Leonardo DiCaprio revela que filmagens do novo longa de Paul Thomas Anderson foram interrompidas porque “só existia um Sensei neste mundo”

Giulia Cardoso (@agiuliacardoso)

'Uma Batalha Após a Outra' parou 3 meses para esperar Benicio del Toro
'Uma Batalha Após a Outra' parou 3 meses para esperar Benicio del Toro - Crédito: Reprodução

A produção de Uma Batalha Após a Outra, o aclamado filme de Paul Thomas Anderson, precisou ser paralisada por cerca de três meses. O motivo? O protagonista, Leonardo DiCaprio, e o diretor se recusaram a seguir em frente sem Benicio del Toro.

Em entrevista ao Deadline, DiCaprio revelou os bastidores da decisão de interromper as filmagens para aguardar a agenda do colega, que estava terminando de rodar O Esquema Fenício, de Wes Anderson. “Nós realmente paramos a produção por três meses para esperar por ele, porque sabíamos que só existia um Sensei neste mundo, e esse era o Benicio, explicou DiCaprio.

A espera valeu a pena. Segundo DiCaprio, Del Toro chegou ao set com uma “cacofonia de ideias incríveis” que alteraram fundamentalmente o roteiro e o arco de seu personagem, o misterioso “Sensei”.

Uma das mudanças mais drásticas envolveu uma sequência inteira. Originalmente, o roteiro previa que o personagem de DiCaprio cometeria um assassinato. Del Toro, no entanto, questionou a lógica da lealdade de seu personagem diante disso: “Bem, se esse cara mata alguém, qual é a minha lealdade a ele?”.
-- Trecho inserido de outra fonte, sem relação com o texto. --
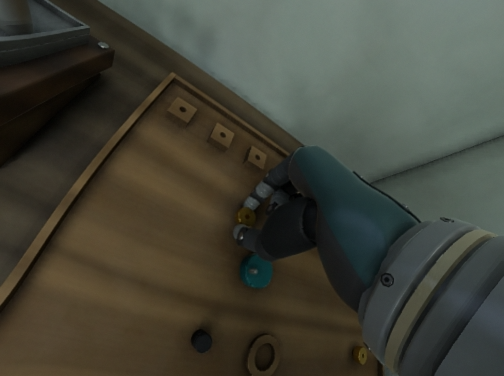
“Conversamos sobre isso por dias”, disse DiCaprio. “Você é um revolucionário, mas o quanto vai arriscar sua vida por esse cara?”. Esse questionamento levou a equipe a descartar a cena do crime e criar, em apenas uma semana, uma sequência totalmente nova envolvendo uma viagem de carro e um “centro de imigração Harriet Tubman” improvisado na casa do personagem.

A colaboração resultou em diversas falas que DiCaprio descreve como dignas de memes, incluindo “viva la revolution!” e “obrigado, Sensei”.
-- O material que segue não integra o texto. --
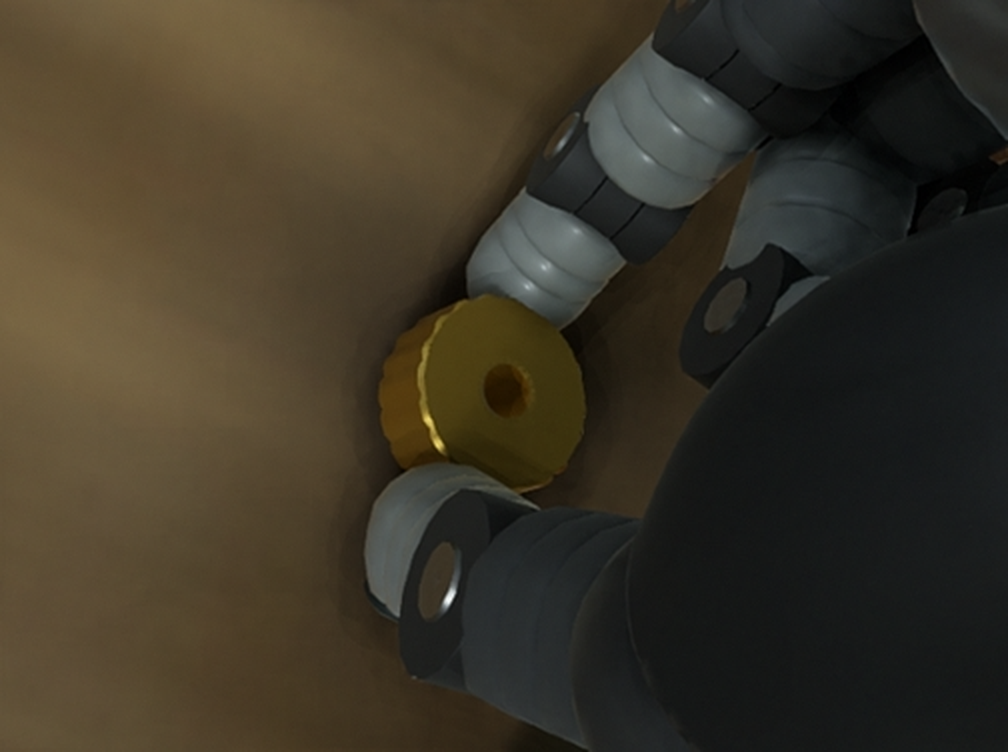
“Muitas dessas falas entre ele e eu foram apenas improvisadas. Ele chegou com aquela sensação de ondas do mar e paz interior. A calma dele com a minha histeria… aconteceu no primeiro dia, podíamos sentir, foi uma coisa linda”, elogiou o ator.

DiCaprio comparou a experiência a trabalhar com diretores autorais como Martin Scorsese e Quentin Tarantino, ressaltando que, embora Paul Thomas Anderson seja muito específico com seu texto, ele permite que os atores encontrem esses “pontos ideais” que não estavam no papel.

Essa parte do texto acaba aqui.